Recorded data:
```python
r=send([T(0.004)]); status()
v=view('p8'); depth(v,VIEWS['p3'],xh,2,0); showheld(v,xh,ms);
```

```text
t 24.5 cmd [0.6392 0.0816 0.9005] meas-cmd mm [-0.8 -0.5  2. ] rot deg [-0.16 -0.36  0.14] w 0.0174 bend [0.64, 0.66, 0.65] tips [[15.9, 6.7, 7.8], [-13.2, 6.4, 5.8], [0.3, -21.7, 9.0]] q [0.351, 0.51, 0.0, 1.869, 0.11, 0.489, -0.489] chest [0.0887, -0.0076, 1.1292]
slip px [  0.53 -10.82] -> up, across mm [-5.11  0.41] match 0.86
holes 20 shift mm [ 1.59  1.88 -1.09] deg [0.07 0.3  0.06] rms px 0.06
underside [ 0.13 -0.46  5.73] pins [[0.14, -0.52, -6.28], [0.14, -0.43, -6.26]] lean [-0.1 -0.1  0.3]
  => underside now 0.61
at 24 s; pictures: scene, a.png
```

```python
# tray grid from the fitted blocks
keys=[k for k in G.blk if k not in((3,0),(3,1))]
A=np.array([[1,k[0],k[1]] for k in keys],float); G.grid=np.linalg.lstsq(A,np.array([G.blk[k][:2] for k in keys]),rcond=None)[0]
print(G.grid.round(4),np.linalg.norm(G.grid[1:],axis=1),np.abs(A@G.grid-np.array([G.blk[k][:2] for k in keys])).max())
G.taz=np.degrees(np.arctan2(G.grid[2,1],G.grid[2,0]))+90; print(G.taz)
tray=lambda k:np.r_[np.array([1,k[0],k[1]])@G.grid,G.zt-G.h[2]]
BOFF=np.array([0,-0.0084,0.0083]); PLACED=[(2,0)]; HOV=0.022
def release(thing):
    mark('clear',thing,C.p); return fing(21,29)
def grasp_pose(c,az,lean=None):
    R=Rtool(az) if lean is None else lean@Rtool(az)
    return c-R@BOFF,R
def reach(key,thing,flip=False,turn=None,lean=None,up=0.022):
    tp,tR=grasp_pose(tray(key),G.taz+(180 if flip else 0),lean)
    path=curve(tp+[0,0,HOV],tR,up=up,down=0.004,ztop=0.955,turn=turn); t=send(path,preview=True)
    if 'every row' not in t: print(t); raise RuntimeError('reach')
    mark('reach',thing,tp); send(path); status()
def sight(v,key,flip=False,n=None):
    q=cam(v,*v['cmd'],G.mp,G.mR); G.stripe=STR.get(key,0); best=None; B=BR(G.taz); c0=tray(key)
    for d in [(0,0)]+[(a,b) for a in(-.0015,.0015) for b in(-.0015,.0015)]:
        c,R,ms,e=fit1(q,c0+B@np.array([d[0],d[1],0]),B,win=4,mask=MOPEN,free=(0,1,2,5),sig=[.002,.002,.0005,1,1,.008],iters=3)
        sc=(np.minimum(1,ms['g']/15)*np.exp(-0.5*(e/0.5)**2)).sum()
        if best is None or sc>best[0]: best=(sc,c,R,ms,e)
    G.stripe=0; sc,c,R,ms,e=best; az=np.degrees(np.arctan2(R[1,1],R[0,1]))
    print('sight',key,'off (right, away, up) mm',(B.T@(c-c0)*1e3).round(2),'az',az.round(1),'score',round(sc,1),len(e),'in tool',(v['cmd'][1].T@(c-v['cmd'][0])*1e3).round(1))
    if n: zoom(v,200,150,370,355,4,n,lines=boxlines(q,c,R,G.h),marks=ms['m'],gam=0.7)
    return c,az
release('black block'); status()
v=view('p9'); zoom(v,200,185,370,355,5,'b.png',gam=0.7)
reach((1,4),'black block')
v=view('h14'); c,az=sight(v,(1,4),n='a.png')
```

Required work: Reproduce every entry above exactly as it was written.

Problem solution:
```python
r=send([T(0.004)]); status()
v=view('p8'); depth(v,VIEWS['p3'],xh,2,0); showheld(v,xh,ms);
```

```text
t 24.5 cmd [0.6392 0.0816 0.9005] meas-cmd mm [-0.8 -0.5  2. ] rot deg [-0.16 -0.36  0.14] w 0.0174 bend [0.64, 0.66, 0.65] tips [[15.9, 6.7, 7.8], [-13.2, 6.4, 5.8], [0.3, -21.7, 9.0]] q [0.351, 0.51, 0.0, 1.869, 0.11, 0.489, -0.489] chest [0.0887, -0.0076, 1.1292]
slip px [  0.53 -10.82] -> up, across mm [-5.11  0.41] match 0.86
holes 20 shift mm [ 1.59  1.88 -1.09] deg [0.07 0.3  0.06] rms px 0.06
underside [ 0.13 -0.46  5.73] pins [[0.14, -0.52, -6.28], [0.14, -0.43, -6.26]] lean [-0.1 -0.1  0.3]
  => underside now 0.61
at 24 s; pictures: scene, a.png
```

```python
# tray grid from the fitted blocks
keys=[k for k in G.blk if k not in((3,0),(3,1))]
A=np.array([[1,k[0],k[1]] for k in keys],float); G.grid=np.linalg.lstsq(A,np.array([G.blk[k][:2] for k in keys]),rcond=None)[0]
print(G.grid.round(4),np.linalg.norm(G.grid[1:],axis=1),np.abs(A@G.grid-np.array([G.blk[k][:2] for k in keys])).max())
G.taz=np.degrees(np.arctan2(G.grid[2,1],G.grid[2,0]))+90; print(G.taz)
tray=lambda k:np.r_[np.array([1,k[0],k[1]])@G.grid,G.zt-G.h[2]]
BOFF=np.array([0,-0.0084,0.0083]); PLACED=[(2,0)]; HOV=0.022
def release(thing):
    mark('clear',thing,C.p); return fing(21,29)
def grasp_pose(c,az,lean=None):
    R=Rtool(az) if lean is None else lean@Rtool(az)
    return c-R@BOFF,R
def reach(key,thing,flip=False,turn=None,lean=None,up=0.022):
    tp,tR=grasp_pose(tray(key),G.taz+(180 if flip else 0),lean)
    path=curve(tp+[0,0,HOV],tR,up=up,down=0.004,ztop=0.955,turn=turn); t=send(path,preview=True)
    if 'every row' not in t: print(t); raise RuntimeError('reach')
    mark('reach',thing,tp); send(path); status()
def sight(v,key,flip=False,n=None):
    q=cam(v,*v['cmd'],G.mp,G.mR); G.stripe=STR.get(key,0); best=None; B=BR(G.taz); c0=tray(key)
    for d in [(0,0)]+[(a,b) for a in(-.0015,.0015) for b in(-.0015,.0015)]:
        c,R,ms,e=fit1(q,c0+B@np.array([d[0],d[1],0]),B,win=4,mask=MOPEN,free=(0,1,2,5),sig=[.002,.002,.0005,1,1,.008],iters=3)
        sc=(np.minimum(1,ms['g']/15)*np.exp(-0.5*(e/0.5)**2)).sum()
        if best is None or sc>best[0]: best=(sc,c,R,ms,e)
    G.stripe=0; sc,c,R,ms,e=best; az=np.degrees(np.arctan2(R[1,1],R[0,1]))
    print('sight',key,'off (right, away, up) mm',(B.T@(c-c0)*1e3).round(2),'az',az.round(1),'score',round(sc,1),len(e),'in tool',(v['cmd'][1].T@(c-v['cmd'][0])*1e3).round(1))
    if n: zoom(v,200,150,370,355,4,n,lines=boxlines(q,c,R,G.h),marks=ms['m'],gam=0.7)
    return c,az
release('black block'); status()
v=view('p9'); zoom(v,200,185,370,355,5,'b.png',gam=0.7)
reach((1,4),'black block')
v=view('h14'); c,az=sight(v,(1,4),n='a.png')
```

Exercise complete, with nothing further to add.